Consider the following Sturm Liouville problem on an interval $[a,b]$

$$\frac{\mathrm{d}}{\mathrm{d} x}\left[p(x) \frac{\mathrm{d} y}{\mathrm{d} x}\right]+q(x) y=-\lambda w(x) y$$
for given coefficient function $p(x),q(x),w(x)>0$. Here we can assume they are smooth. One can consider two sets eigenvalues
$$0<\lambda_{1}^D<\lambda_{2}^D<\lambda_{3}^D<\cdots<\lambda_{n}^D<\cdots \rightarrow \infty$$
$$\lambda_{1}^N<\lambda_{2}^N<\lambda_{3}^N<\cdots<\lambda_{n}^N<\cdots \rightarrow \infty$$
where $\lambda_i^D$ are Dirichlet boundary condition and $\lambda_i^N$ are Neumann boundary condition. It is quite easy to show $\lambda_i^N\leq \lambda_i^D$ by the variational characterizations of the eigenvalues.
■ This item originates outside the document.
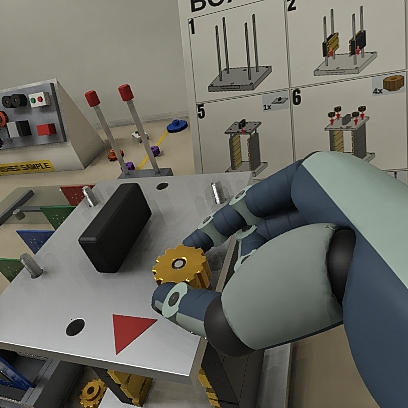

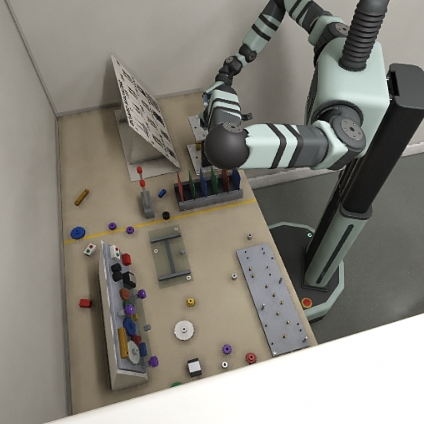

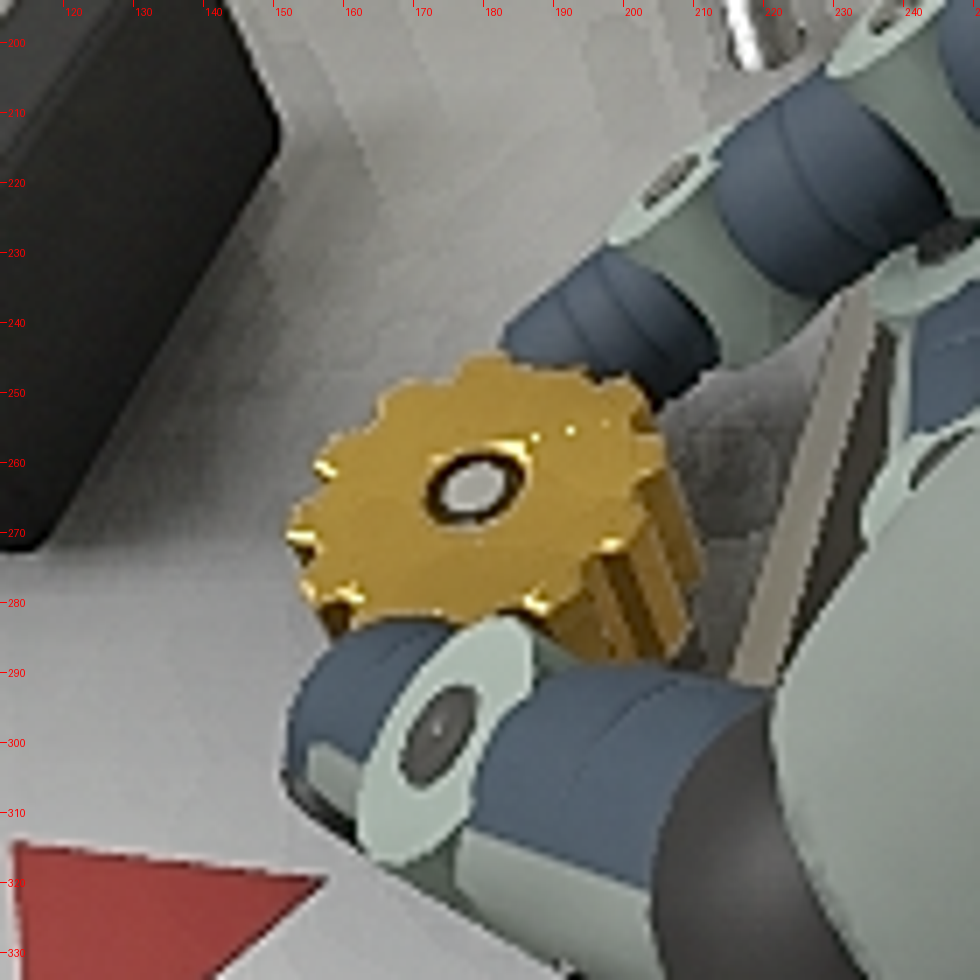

However, it seems that under some condition of $p,q,w$, we will have
$$\lambda_{i+1}^N\leq \lambda_i^D$$
I encounter this when reading some papers, and it says this is well known. Does anyone know a good reference for this type of inequality? Who first found this? Do you have a simple proof?

PS. I googled a little bit and found many works on eigenvalue inequality of this type for Laplacian operator on dimension greater than 1. I am just interested in one dimension and here the operator is more general than Laplacian.